Tuesday, November 07, 2006

An Appealing Local Model

[Response to Slate's Green Food article, now triple-posted, but it's a little closer to readability each time.]

Picture this: instead of suburban sprawl, there are residential clusters that surround the manufacturing or other business centers. Here, in and around these centers, people actually live, and the countryside beyond them is spread with farms small and large. It's kind of like the New England of 1950, but without the factory pollution, back before the highway program and the green revolution took off and pushed Joe Sixpack out into the boonies.

We'd be better off if more food were bought and produced locally. It tastes a hell of a lot better when it doesn't ship from South America. If oil weren't so cheap, and transportation infrastructure so heavily subsidized, shipping costs for foreign-produced agricultural products would drive up their prices, and the prices of local products may actually rise enough under this cushion to allow local farms enough profit to support themselves.

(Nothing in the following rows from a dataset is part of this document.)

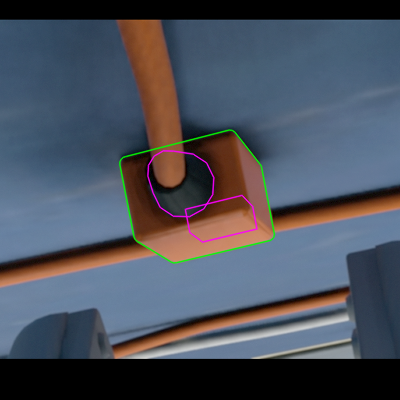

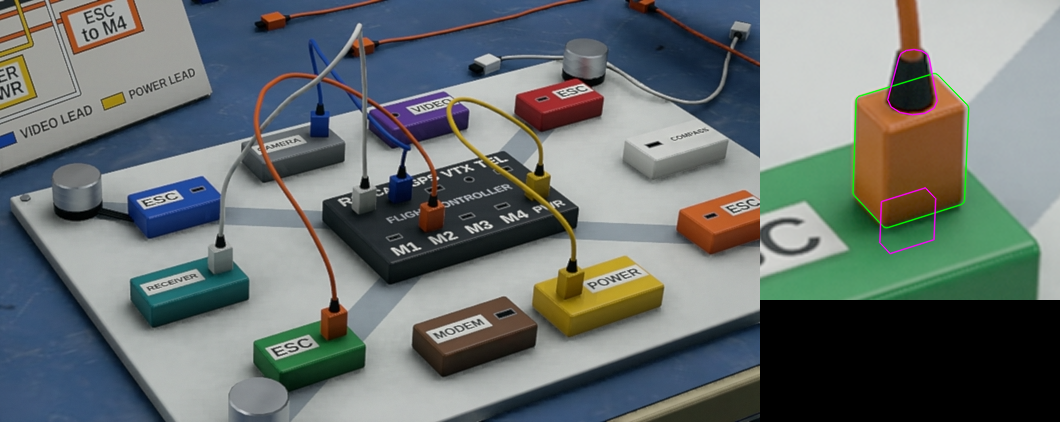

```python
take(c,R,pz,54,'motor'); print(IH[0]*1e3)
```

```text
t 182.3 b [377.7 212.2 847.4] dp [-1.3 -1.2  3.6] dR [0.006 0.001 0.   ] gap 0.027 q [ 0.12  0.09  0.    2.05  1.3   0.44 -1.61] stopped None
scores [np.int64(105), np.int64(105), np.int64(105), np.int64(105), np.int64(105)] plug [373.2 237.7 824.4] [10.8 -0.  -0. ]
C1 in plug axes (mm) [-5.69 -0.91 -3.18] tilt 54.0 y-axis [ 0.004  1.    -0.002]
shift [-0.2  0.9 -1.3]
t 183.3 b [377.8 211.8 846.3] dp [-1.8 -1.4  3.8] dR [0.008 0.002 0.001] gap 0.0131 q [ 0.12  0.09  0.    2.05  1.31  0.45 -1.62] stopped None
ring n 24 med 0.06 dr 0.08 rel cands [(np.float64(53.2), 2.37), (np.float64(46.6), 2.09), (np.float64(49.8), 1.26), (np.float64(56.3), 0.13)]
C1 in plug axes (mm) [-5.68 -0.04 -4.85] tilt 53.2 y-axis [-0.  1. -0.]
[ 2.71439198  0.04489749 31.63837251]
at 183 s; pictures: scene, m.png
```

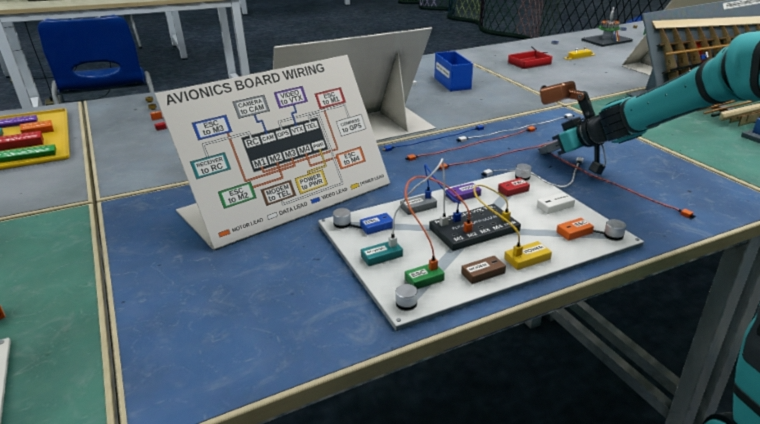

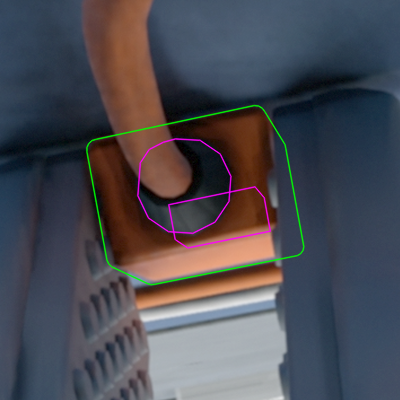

Even neglecting subsidized highway infrastructure, the costs of living near business centers are still damned expensive. I am not sure that housing projects have been a good solution to that, historically. Commuting still works out better in the cost analysis, so we pave over grampa's farm and build a McMansion or twenty on it.

The local model also works better in California than it does in Connecticut, where you can't grow stuff for six months out of the year. Who misses the days of starving to death if you didn't make enough jerky to last the winter or if the potatoes rotted in the cellar? (Exaggerating. Maybe.)

It's interesting to observe how we've engineered our landscape. It seems inevitable that industry will tend to concentrate in infertile areas, and occupy as little area as possible. Agricutlure, meanwhile, tends to require more area, opening up green space, though it can be compressed with the addition of energy. A geographic and demographic balance will be met based on the costs of moving produce from one place to another, the cost of land, fertility, and on the required area needed to produce food. Social engineering efforts will cause these factors to be weighted differently. Would we be better off if we subsidized community infrastructure instead of transportation infrastructure? If we didn't subsidize (petroleum-intensive) centralized farming? If we facilitated oil use less? If we did nothing at all?

Tough to say. But I love the local model.

1 comment:

twiffer said...

well, i'm not reposting my replies. so there!